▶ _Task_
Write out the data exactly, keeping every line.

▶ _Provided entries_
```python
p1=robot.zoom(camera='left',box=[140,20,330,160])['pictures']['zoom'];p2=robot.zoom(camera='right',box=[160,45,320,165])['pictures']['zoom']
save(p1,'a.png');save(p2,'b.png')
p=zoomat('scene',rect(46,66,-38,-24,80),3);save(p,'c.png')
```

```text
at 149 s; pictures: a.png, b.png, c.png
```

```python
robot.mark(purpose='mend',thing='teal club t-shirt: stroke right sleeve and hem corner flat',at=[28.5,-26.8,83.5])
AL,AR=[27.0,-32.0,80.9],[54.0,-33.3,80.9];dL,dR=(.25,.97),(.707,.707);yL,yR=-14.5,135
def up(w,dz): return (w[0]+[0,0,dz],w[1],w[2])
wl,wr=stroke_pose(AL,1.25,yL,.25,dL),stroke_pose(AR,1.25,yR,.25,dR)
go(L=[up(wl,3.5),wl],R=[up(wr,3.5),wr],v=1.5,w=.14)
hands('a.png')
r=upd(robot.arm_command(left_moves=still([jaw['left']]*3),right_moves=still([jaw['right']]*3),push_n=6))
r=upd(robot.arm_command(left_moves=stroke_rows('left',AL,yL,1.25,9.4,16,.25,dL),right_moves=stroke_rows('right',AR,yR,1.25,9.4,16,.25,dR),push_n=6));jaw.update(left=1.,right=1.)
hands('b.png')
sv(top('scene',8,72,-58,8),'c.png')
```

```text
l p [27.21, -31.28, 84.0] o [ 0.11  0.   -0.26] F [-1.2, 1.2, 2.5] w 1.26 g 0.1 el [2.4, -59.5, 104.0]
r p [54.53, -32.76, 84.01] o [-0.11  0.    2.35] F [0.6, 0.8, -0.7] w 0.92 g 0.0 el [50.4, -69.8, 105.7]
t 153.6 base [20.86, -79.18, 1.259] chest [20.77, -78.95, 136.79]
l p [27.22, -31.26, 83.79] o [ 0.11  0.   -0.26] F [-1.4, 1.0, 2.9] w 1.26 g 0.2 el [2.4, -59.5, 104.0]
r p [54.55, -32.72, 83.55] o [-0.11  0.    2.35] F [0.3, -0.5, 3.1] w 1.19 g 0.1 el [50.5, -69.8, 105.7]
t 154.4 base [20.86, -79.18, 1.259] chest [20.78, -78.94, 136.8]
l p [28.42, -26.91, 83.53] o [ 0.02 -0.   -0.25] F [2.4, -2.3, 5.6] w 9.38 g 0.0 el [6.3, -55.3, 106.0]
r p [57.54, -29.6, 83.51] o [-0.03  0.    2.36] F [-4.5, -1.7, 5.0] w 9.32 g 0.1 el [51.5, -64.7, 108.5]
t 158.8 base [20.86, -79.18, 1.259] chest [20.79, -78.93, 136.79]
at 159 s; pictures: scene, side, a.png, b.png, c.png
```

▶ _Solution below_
```python
p1=robot.zoom(camera='left',box=[140,20,330,160])['pictures']['zoom'];p2=robot.zoom(camera='right',box=[160,45,320,165])['pictures']['zoom']
save(p1,'a.png');save(p2,'b.png')
p=zoomat('scene',rect(46,66,-38,-24,80),3);save(p,'c.png')
```

```text
at 149 s; pictures: a.png, b.png, c.png
```

```python
robot.mark(purpose='mend',thing='teal club t-shirt: stroke right sleeve and hem corner flat',at=[28.5,-26.8,83.5])
AL,AR=[27.0,-32.0,80.9],[54.0,-33.3,80.9];dL,dR=(.25,.97),(.707,.707);yL,yR=-14.5,135
def up(w,dz): return (w[0]+[0,0,dz],w[1],w[2])
wl,wr=stroke_pose(AL,1.25,yL,.25,dL),stroke_pose(AR,1.25,yR,.25,dR)
go(L=[up(wl,3.5),wl],R=[up(wr,3.5),wr],v=1.5,w=.14)
hands('a.png')
r=upd(robot.arm_command(left_moves=still([jaw['left']]*3),right_moves=still([jaw['right']]*3),push_n=6))
r=upd(robot.arm_command(left_moves=stroke_rows('left',AL,yL,1.25,9.4,16,.25,dL),right_moves=stroke_rows('right',AR,yR,1.25,9.4,16,.25,dR),push_n=6));jaw.update(left=1.,right=1.)
hands('b.png')
sv(top('scene',8,72,-58,8),'c.png')
```

```text
l p [27.21, -31.28, 84.0] o [ 0.11  0.   -0.26] F [-1.2, 1.2, 2.5] w 1.26 g 0.1 el [2.4, -59.5, 104.0]
r p [54.53, -32.76, 84.01] o [-0.11  0.    2.35] F [0.6, 0.8, -0.7] w 0.92 g 0.0 el [50.4, -69.8, 105.7]
t 153.6 base [20.86, -79.18, 1.259] chest [20.77, -78.95, 136.79]
l p [27.22, -31.26, 83.79] o [ 0.11  0.   -0.26] F [-1.4, 1.0, 2.9] w 1.26 g 0.2 el [2.4, -59.5, 104.0]
r p [54.55, -32.72, 83.55] o [-0.11  0.    2.35] F [0.3, -0.5, 3.1] w 1.19 g 0.1 el [50.5, -69.8, 105.7]
t 154.4 base [20.86, -79.18, 1.259] chest [20.78, -78.94, 136.8]
l p [28.42, -26.91, 83.53] o [ 0.02 -0.   -0.25] F [2.4, -2.3, 5.6] w 9.38 g 0.0 el [6.3, -55.3, 106.0]
r p [57.54, -29.6, 83.51] o [-0.03  0.    2.36] F [-4.5, -1.7, 5.0] w 9.32 g 0.1 el [51.5, -64.7, 108.5]
t 158.8 base [20.86, -79.18, 1.259] chest [20.79, -78.93, 136.79]
at 159 s; pictures: scene, side, a.png, b.png, c.png
```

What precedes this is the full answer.